Kapa agreed with him completely, but at the same time observed that if you didn't pay them and stand them some vodka before they started and halfway through the job, they'd get their own back by doing something badly, and you'd be the one to suffer.

“A retired colonel, I was told, stood his ground and said. ‘I'm not paying you an extra kopeck!' The workmen put a dead rat in his bathroom wastepipe. The water couldn't drain away properly and it made a terrible stink.”

So they were unable to come to any definite decision about the repairs. Life is complicated, very complicated, whichever side you're on.

They talked about Yuri. He was their eldest son, but he had grown up to be too placid, without the Rusanovs' proper grip on life.

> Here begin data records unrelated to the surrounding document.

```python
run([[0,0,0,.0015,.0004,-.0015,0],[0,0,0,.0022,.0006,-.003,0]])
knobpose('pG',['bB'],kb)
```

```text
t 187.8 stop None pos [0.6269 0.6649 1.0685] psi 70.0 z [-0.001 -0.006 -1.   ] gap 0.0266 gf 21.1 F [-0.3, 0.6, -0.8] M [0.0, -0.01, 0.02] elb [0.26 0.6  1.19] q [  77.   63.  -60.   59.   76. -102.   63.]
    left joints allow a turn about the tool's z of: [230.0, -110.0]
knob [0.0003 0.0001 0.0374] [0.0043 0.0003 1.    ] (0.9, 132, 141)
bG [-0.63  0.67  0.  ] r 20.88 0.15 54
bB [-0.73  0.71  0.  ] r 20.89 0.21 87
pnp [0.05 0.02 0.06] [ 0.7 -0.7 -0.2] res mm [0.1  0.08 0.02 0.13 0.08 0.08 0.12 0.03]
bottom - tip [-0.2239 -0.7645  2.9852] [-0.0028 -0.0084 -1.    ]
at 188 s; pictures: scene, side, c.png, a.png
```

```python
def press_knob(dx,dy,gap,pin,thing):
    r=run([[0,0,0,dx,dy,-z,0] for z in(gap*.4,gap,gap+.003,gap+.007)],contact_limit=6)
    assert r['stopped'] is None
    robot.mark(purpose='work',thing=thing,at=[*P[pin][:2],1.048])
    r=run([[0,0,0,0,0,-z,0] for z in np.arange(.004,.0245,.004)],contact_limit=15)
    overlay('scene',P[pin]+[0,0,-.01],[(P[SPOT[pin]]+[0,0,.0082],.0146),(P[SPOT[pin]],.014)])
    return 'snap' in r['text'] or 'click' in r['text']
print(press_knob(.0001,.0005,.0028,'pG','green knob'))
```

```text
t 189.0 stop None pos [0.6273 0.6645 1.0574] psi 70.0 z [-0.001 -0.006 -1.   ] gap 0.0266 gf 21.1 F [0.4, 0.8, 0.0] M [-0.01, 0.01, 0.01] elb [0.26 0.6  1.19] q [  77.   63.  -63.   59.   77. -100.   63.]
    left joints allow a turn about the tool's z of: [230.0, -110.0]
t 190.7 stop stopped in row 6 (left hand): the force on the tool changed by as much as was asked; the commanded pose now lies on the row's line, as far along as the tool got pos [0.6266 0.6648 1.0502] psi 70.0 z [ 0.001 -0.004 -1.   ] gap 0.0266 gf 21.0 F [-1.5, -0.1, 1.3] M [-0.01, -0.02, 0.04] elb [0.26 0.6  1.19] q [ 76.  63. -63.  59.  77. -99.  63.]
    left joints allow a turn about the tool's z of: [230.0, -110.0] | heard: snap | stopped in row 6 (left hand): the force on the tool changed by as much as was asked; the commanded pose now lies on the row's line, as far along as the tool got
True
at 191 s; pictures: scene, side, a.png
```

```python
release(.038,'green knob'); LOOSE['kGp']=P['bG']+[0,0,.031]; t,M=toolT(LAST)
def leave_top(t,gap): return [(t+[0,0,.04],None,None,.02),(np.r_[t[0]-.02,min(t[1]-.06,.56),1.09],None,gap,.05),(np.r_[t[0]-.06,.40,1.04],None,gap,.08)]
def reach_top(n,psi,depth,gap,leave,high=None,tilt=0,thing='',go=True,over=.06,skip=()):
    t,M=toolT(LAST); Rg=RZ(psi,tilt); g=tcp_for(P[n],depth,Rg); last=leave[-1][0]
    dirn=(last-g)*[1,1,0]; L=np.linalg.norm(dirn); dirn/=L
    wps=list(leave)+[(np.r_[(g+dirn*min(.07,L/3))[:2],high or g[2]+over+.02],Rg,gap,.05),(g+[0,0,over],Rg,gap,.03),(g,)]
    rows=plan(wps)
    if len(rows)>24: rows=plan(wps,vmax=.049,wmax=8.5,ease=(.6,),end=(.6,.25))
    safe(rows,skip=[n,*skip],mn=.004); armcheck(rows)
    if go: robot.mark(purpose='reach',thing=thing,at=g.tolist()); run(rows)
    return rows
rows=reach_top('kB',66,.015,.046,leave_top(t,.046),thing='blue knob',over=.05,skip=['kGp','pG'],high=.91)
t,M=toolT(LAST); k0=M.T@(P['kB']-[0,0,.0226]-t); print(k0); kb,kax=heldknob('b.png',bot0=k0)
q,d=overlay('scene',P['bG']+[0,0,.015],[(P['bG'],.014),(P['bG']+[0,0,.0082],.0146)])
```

They had put him through law school, and they had found him a good job after college, but they had to admit he was not really suited to this type of work. He had no idea of how to consolidate his position or acquire useful contacts. Now he was on a business trip he was probably making mistakes all the time. Pavel Nikolayevich was very worried about it. But Kapitolina Matveyevna was worried about his marriage. His father had made him learn to drive, his father would also see he got a private flat,
*
but how could they keep an eye on him to prevent him making a mistake in his marriage? He was such a naïve boy, he might be led up the garden path by some ordinary weaver girl from the textile factory. Well, perhaps not a weaver, there'd be nowhere for them to meet, they wouldn't frequent the same kind of places. But what about the danger now, while he was away on his trip? It was such an easy step to take, rashly signing your name in the marriage register, and it would ruin not only the young man's life, but his family's too, the many years of effort they'd spent on his behalf. Look at Shendyapin's daughter, how she'd very nearly married a student in her year at teachers' training college. He was only a boy from the country, and his mother was an ordinary collective farmer. Just imagine the Shendyapins' flat, their furniture and the influential people they had as guests, and suddenly there's this old woman in a white headscarf sitting at their table, their daughter's mother-in-law, and she didn't even have a passport.
*
Whatever next? Thank goodness they'd managed to discredit the fiancé politically and save their daughter.

Aviette (Ave or Alla for short) was a different matter. Aviette was the pearl of the Rusanov family. Neither her father nor mother could remember a time when she'd caused them any distress or anxiety, apart from schoolgirl pranks, of course. She was beautiful, intelligent and energetic, with a good understanding of life and how to cope with it. There was no need to check up on her or worry about her. She'd never make a false step in anything, important or unimportant. The only grudge she bore her parents was the first name they had given her. “I don't like verbal trickery,” she'd say, “just call me Alla.” But on her passport it said quite clearly “Aviette Pavlovna.” Such a pretty name! The holidays were nearly over, on Wednesday she'd be flying in from Moscow. She'd be sure to come to the hospital first thing.

Names could be such a bother. Circumstances can change, but names remain forever. Now Lavrik had started resenting his name, too. It was all right for the moment, while he was still at school, nobody picked on him. But later this year he'd be getting his own passport, and what would it say on it? Lavrenti Pavlovich.
**
At the time his parents had done it on purpose. “Give him the same name as the minister,” they'd said, “Stalin's staunch brother-in-arms. Let him be like him in every way.” But for over a year now you had to be very careful about saying the words “Lavrenti Pavlovich” aloud. The one thing that would save Lavrik was that he was going to the military academy. His first two names wouldn't be used in the army.